Sealing the Envelope
Jonathan Baron, an associate with Shepley Bulfinch, a Boston-based architectural firm, notes that part of improving IEQ in any building must include a tight building envelope.
“In an existing building, it can be tricky to make an exterior wall more airtight, and without a lot of destructive investigation, it can be difficult to know what measures must be taken,” he says. “Careful thought must be given to the types of unexpected conditions that might be encountered and potential remediation measures.”
As an example, he points to the complications that can arise with discovery of problematic materials when adding an air barrier within a wall.
“You might not be able to anticipate every potential condition, but some forethought will help you be prepared for whatever surprises are lurking within the existing walls,” he says.
Special needs, such as preserving delicate items that will be stored or displayed, may also merit consideration.
“Colleges and universities often house historical artifacts, works of art, and books that are essential to reflecting a school’s culture, history, and mission,” says Kerim Evin, senior vice president of operations for Skanska USA Building’s New England region. “In order to preserve these pieces, a building’s IEQ must be accounted for.”
In achieving good indoor environmental quality in historic facilities, clear goals must be established early on and then stressed and reexamined throughout the renovation process, according to Baron.
“It might be obvious that low-VOC materials should be specified and installed, but changes happen in the construction process,” he says.
He recalls a recent project for which his firm specified a special epoxy flooring with minimal synthetic components. While not a standard offering from the manufacturer, it was available when required. But the flooring subcontractor failed to recognize the product designation, assumed the architect made a mistake in the specification, and planned to use the standard product.

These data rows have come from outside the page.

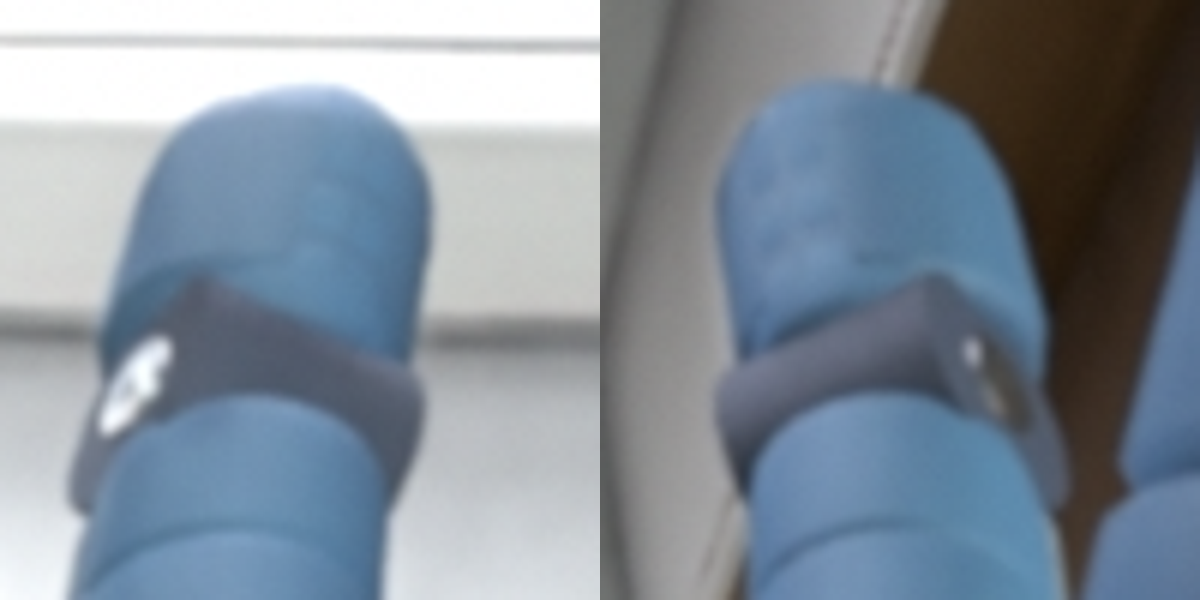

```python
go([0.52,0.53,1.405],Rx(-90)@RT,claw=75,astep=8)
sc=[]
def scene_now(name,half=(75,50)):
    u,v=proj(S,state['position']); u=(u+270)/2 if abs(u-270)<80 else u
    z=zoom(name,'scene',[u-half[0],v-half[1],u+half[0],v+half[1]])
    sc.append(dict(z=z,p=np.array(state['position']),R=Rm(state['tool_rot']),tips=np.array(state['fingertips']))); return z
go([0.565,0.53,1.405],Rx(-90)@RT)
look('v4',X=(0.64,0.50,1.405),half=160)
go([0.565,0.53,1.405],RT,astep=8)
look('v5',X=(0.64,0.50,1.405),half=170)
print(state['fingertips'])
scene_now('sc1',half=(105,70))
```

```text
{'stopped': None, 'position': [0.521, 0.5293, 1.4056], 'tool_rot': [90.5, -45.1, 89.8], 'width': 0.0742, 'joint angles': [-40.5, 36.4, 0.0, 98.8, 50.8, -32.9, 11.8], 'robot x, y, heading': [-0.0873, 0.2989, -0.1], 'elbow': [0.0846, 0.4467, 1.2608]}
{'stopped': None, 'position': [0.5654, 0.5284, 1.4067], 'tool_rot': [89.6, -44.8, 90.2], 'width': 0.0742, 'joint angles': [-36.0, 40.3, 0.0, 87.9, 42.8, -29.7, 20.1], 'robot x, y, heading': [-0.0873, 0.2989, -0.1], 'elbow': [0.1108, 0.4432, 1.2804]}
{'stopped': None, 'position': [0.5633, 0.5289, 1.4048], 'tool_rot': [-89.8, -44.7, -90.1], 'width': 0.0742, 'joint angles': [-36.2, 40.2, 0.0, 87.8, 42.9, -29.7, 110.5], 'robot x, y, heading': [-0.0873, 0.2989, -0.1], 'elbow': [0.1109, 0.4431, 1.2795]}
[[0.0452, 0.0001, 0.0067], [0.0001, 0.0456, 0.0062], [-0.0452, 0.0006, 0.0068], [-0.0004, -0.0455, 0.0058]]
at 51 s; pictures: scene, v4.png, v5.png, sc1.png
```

“It would have been easy to miss this change, but our construction administration staff caught the oversight and were able to stress that the special-order material must be used,” Baron says. “Since our staff understood the goals and intent, we caught what might have seemed like a routine product substitution.”
Moss recommends across-the-board involvement.

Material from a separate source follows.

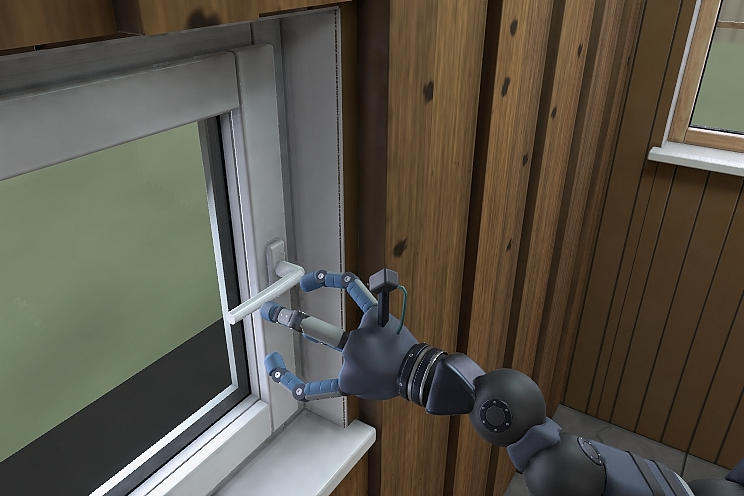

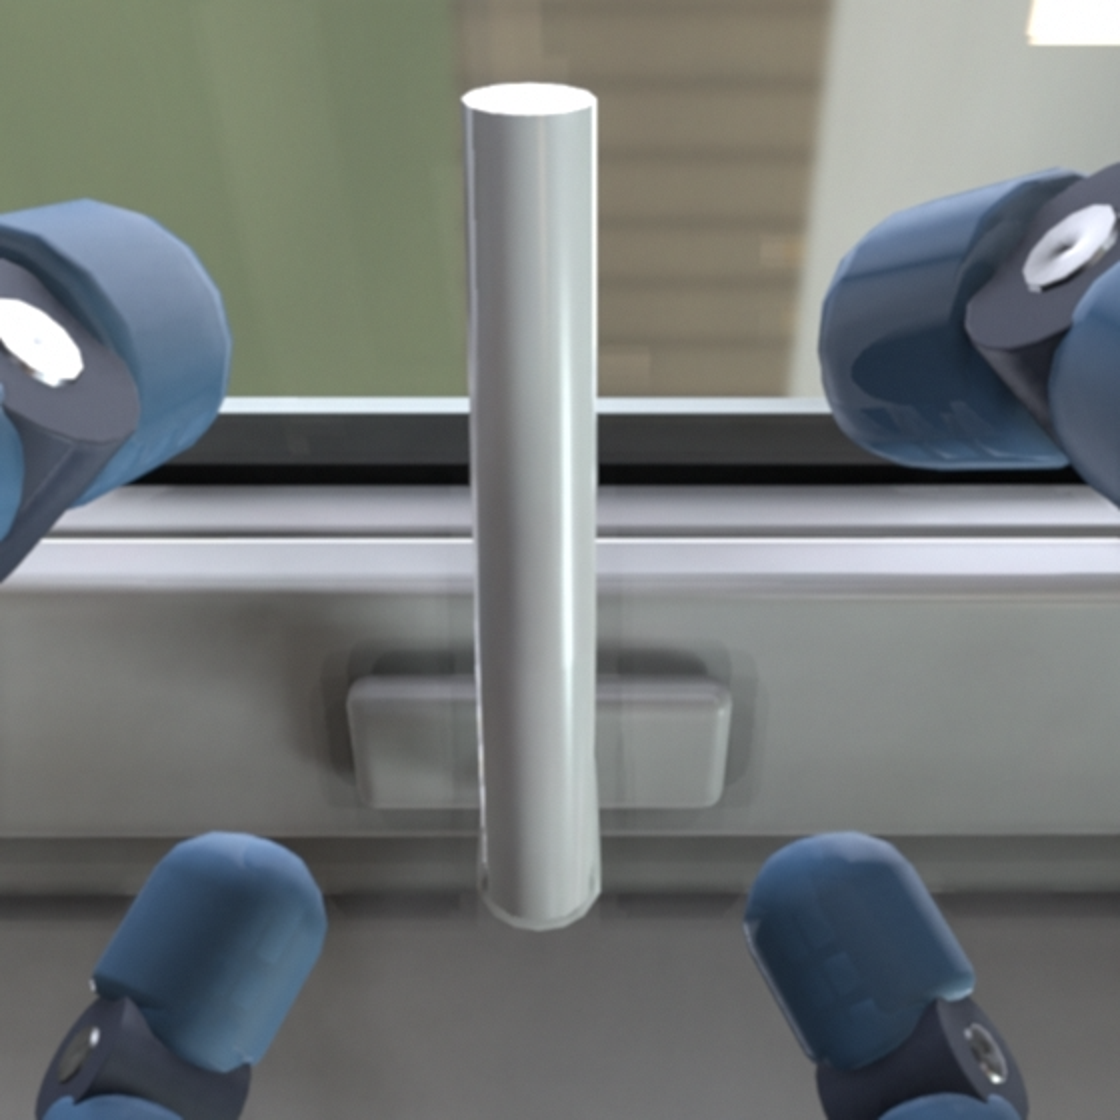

“It’s best to involve the design and construction team early in the planning process,” he says. “The time and effort spent in preplanning and mockups for everything from paint on plaster walls to lighting and windows can minimize surprises and guarantee a successful completed project for the entire design, construction, and client team.”
He also advises careful consideration of the costs that might be involved.

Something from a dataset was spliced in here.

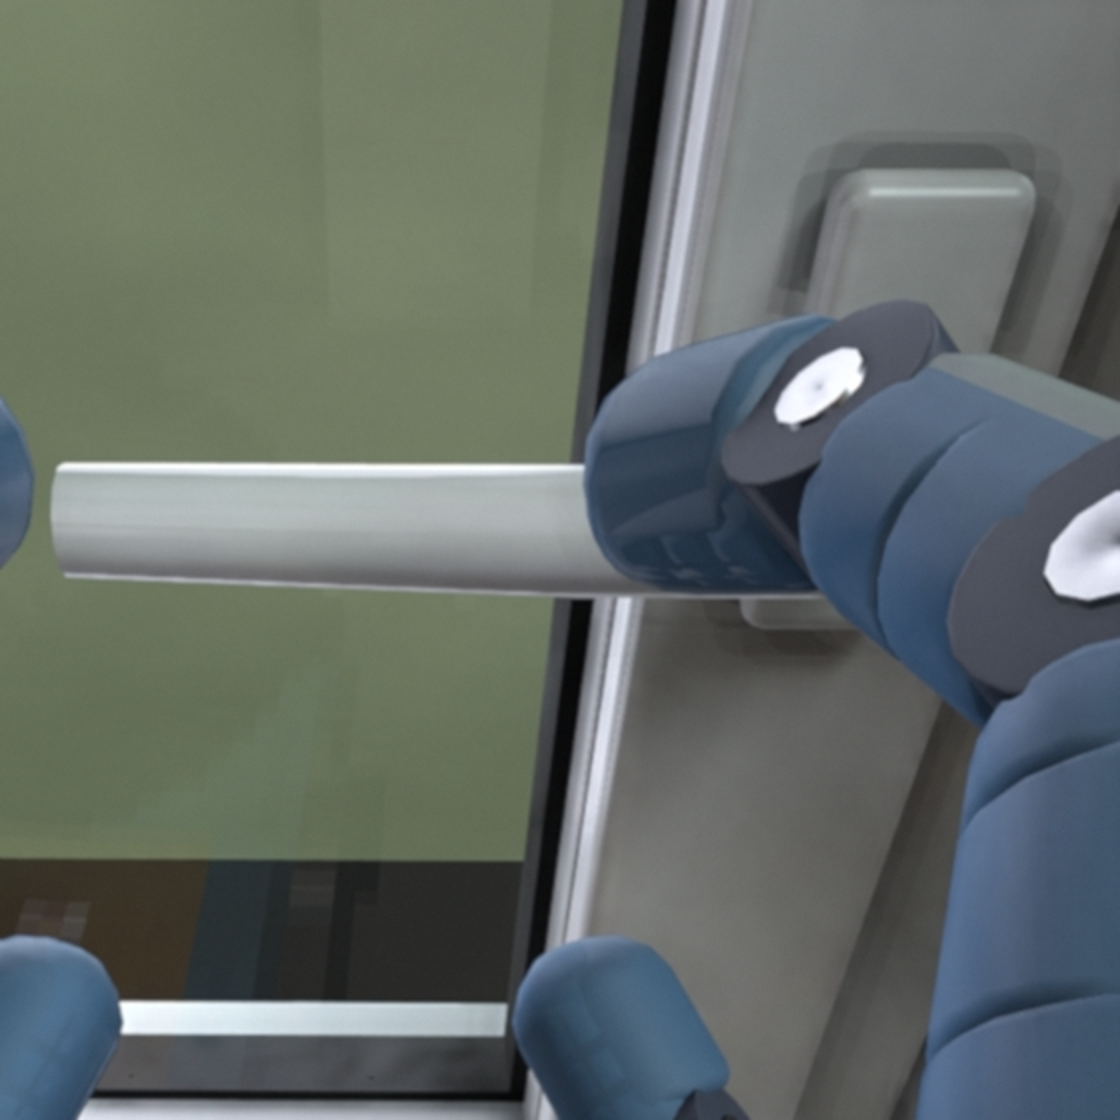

“It’s important for campus leaders to consider the additional upfront cost for adding systems that never existed or upgrading an outdated system in the planning of a renovation of an historic facility,” Moss says. “While that initial cost will be higher, there will be an eventual payback in better air quality and energy efficiency that should result in lower utility costs. It is important to consider the overall value to the completed project.”
Of course even when costs are accounted for, renovating older buildings has never been easy. But in an era of high expectations, more attention than ever must be given to the quality of the indoor environment. If proper attention is given to this factor as construction plans are made, however, historic structures can
be adapted to meet today’s exacting standards.
Mark Rowh is a Virginia-based freelance writer specializing in higher education and business topics.